Implement `EndpointDispatcher` with minimal behavior:

1. Decode `requestFrame.Payload` into a small DTO carrying:

   * Method
   * Path
   * Headers (if you already have a format; if not, assume no headers in v0)
   * Body bytes

   For this step, you can stub decoding as:

   * Payload = raw body bytes.
   * Method/Path are carried separately in frame header or in a simple DTO; decide a minimal interim format and write it down.

2. Use `IEndpointCatalog.TryGetHandler(method, path, ...)`:

   * If not found:

     * Build a `RawResponse` with status 404 and empty body.

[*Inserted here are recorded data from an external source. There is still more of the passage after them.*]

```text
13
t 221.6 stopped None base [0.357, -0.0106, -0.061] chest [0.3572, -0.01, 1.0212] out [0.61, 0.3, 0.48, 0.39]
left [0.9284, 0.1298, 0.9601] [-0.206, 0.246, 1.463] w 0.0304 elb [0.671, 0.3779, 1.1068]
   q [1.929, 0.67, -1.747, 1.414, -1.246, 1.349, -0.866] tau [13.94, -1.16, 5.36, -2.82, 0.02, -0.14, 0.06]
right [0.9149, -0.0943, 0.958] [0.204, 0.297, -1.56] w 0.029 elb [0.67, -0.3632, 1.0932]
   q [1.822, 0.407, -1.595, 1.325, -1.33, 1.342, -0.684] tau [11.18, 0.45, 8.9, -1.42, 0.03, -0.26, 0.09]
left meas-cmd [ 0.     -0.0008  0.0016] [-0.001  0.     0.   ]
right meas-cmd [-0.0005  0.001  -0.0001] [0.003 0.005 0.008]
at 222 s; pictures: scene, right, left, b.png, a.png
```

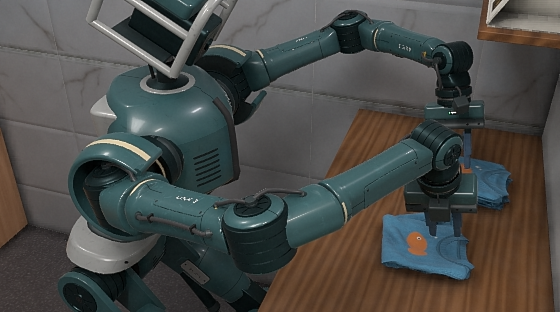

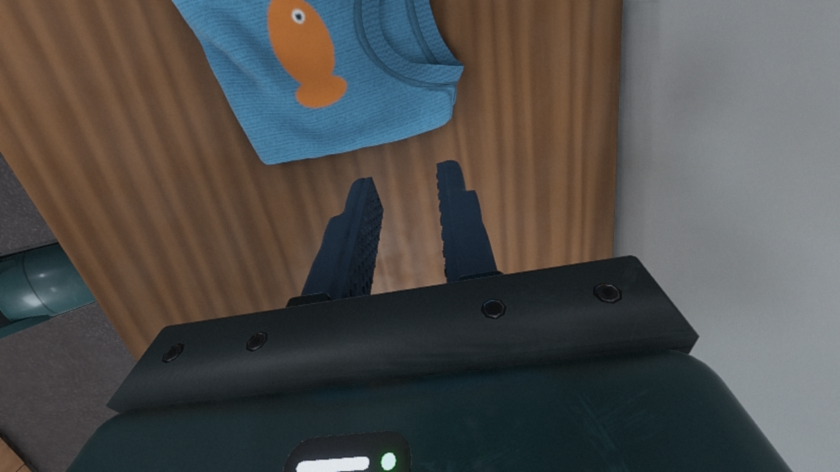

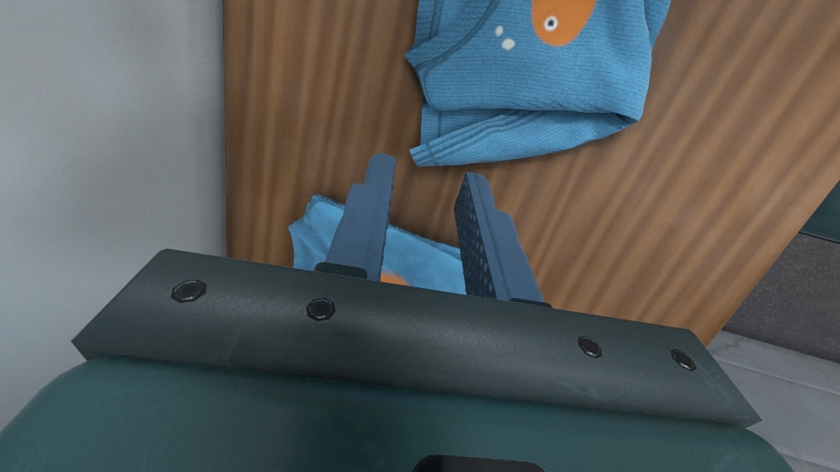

3. If handler implements `IRawStellaEndpoint`:

   * Instantiate via DI (`IServiceProvider.GetRequiredService(handlerType)`).
   * Build `RawRequestContext` with:

     * Method, Path, Headers, Body (`new MemoryStream(bodyBytes)` for now).
     * `CancellationToken` = `ct`.
   * Call `HandleAsync`.
   * Convert `RawResponse` into a response frame payload.

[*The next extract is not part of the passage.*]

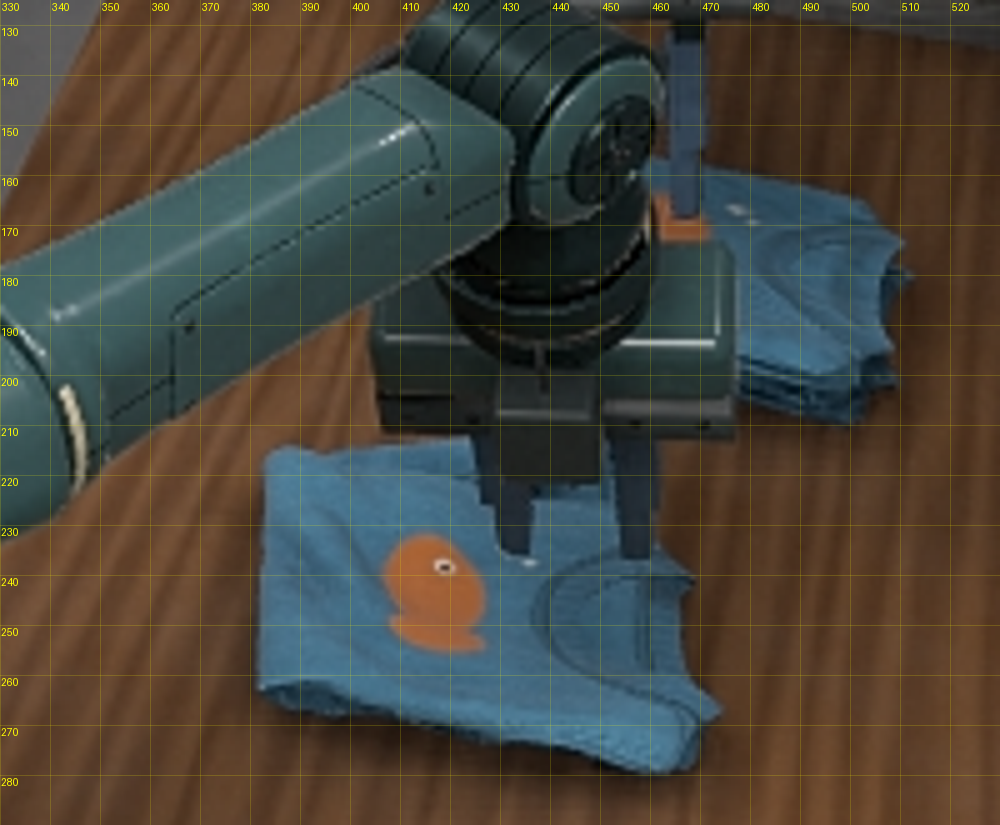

4. If handler implements `IStellaEndpoint<,>` (typed):

   * For now, **you can skip typed handling** or wire a very simple JSON-based adapter if you want to unlock it early. The focus in this step is the raw path; typed adapters can come in the next iteration.

Return a `Frame` with:

* `Type = FrameType.Response`
* `CorrelationId` = `requestFrame.CorrelationId`
* `Payload` = encoded response (status + body bytes).

No streaming, no cancellation logic beyond passing `ct` through — router won’t cancel yet.

---

## 4. Minimal handshake hosted service (using InMemory)

**Project:** `StellaOps.Microservice`
**Owner:** SDK agent

This is where the microservice actually “talks” to the router.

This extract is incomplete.